Нэнси Фармер - Море Троллей
— Это дракон, — закончила за него Торгиль. Джек видел, что девочка пытается разжать драконьи когти. Измученная и ослабевшая, она всё равно не сдавалась без боя.
Припекает, — заметал Джек. И, увы, нимало не погрешил против истины. От когтей исходил испепеляющий жар; мальчику приходилось вертеться и ерзать, чтобы не сгореть заживо. Между тем они поднялись уже довольно высоко над землей. А драконица всё летела и летела вперед, примерно на одном уровне с утесами При каждом взмахе крыльев лицо Джека овевали потоки раскаленного воздуха, а драконьи кости жалобно поскрипывали, точно корабль под парусами. А ведь это живой кнорр, ни к селу ни к городу подумал Джек, вспомнив, как много недель назад Олаф говорил нечто подобное: «Мы называем его так, потому что шпангоуты его всё время скрипят — кнорр, кнорр, кнорр. Привыкаешь к этому не сразу…

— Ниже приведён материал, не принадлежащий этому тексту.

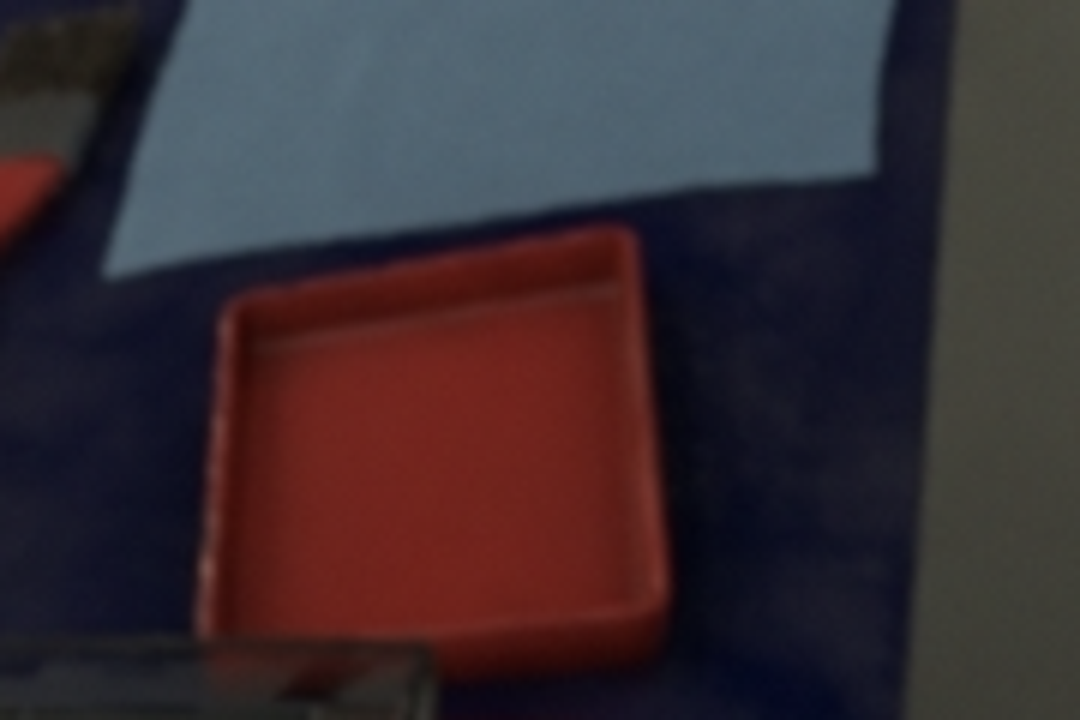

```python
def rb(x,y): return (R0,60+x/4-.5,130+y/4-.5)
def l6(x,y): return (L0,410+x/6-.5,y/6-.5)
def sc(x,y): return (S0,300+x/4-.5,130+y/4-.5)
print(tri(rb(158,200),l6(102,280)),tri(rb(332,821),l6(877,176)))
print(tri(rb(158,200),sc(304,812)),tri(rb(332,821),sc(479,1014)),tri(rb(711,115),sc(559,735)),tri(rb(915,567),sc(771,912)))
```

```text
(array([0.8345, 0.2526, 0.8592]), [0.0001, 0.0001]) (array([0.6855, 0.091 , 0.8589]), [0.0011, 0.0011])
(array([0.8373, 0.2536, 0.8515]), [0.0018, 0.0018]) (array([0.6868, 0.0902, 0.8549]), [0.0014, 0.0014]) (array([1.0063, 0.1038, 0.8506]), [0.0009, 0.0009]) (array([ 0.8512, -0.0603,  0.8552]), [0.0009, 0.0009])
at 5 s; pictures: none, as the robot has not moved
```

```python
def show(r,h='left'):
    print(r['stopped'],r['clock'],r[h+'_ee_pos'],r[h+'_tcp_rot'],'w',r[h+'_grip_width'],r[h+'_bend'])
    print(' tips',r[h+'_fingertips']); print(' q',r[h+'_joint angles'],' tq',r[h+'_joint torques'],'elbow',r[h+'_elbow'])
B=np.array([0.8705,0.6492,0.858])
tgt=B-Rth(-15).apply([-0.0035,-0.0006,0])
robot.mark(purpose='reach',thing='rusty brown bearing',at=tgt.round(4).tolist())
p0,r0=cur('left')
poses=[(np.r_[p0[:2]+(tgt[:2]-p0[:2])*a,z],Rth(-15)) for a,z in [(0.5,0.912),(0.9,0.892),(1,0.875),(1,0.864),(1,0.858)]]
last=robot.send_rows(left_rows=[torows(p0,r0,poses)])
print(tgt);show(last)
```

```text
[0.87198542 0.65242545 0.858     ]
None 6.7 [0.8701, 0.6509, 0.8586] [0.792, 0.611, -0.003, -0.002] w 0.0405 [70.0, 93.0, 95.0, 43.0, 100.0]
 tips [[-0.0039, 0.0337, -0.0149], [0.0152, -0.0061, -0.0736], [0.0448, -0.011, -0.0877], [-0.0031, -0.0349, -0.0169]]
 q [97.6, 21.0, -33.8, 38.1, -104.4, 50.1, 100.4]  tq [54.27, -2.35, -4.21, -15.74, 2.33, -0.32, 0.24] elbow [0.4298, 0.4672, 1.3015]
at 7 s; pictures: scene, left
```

Тут драконица взмыла еще выше — и зависла в воздухе. Затем она разжала когти, и Джек с Торгиль, пролетев несколько метров, шлепнулись в кольцо камней. Со всех сторон на них уставились круглые, блестящие, пронзительные глаза. Джек едва не завопил от ужаса… он понял, зачем их сюда притащили. Учить драконят охотиться — вроде как кошка притаскивает котятам еще живых мышей.
— Бей между нагрудными пластинами у самой шеи, — шепнула ему Торгиль. — Так меня Олаф учил.

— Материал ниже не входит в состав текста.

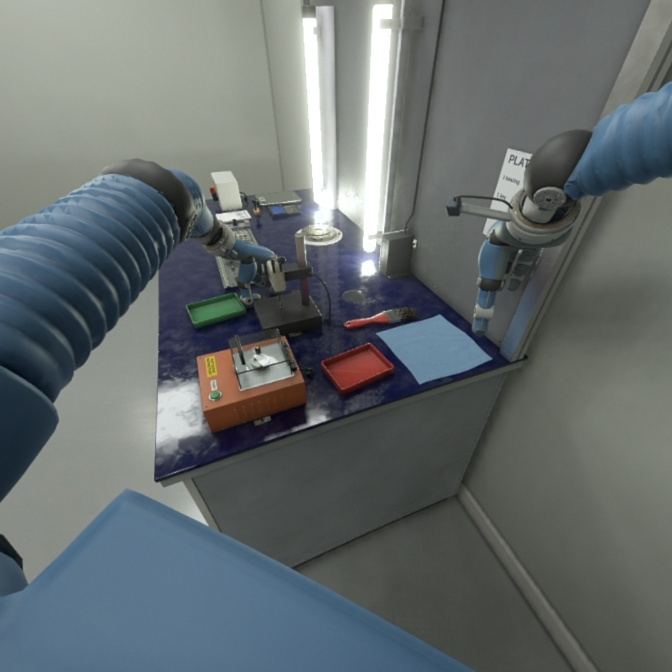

Джек ушам своим не поверил. Да ведь девчонка бодра и готова к битве! Сам же он, по правде говоря, ни к какой битве готов не был. Драконята его просто-напросто завораживали. Они шипели, раскачивались из стороны в сторону и выгибали шеи. Глазки их недобро поблескивали. И как только Торгиль может помышлять о драке — здесь?! Для них всё кончено. Они обречены!
Четверо чудищ — каждое раза в два крупнее Джека — собирались с мужеством, подстрекаемые увещеваниями матери Драконица, усевшись на краю гнезда и зажмурив гигантские золотистые глазищи, издавала булькающие звуки — ни дать ни взять, закипающий чайник.
Отважное Сердце высунул голову из мешочка и пронзительно каркнул Драконица отпрянула назад, словно ужаленная. Отважное Сердце выкарабкался наружу и спрыгнул на землю. Он снова каркнул — и бойко застрекотал что-то на своем языке. Драконица булькнула.
— Они что, разговаривают? — шепнул Джек.
— Не знаю. Следи за зелененьким. Он тут самый наглый…
Девочка не ошиблась: зеленый дракончик хищно поглядывал на лакомые кусочки, принесенные матерью, и уже облизывал свои чешуйчатые губки длинным змеиным язычком. С язычка срывались и с шипением падали на землю крупные капли слюны или чего-то (ведь слюна не шипит!) очень на нее похожего. Остальные трое опасливо косились на брата Эти были заметно меньше, и золотистые — в мать. Девочки, догадался Джек.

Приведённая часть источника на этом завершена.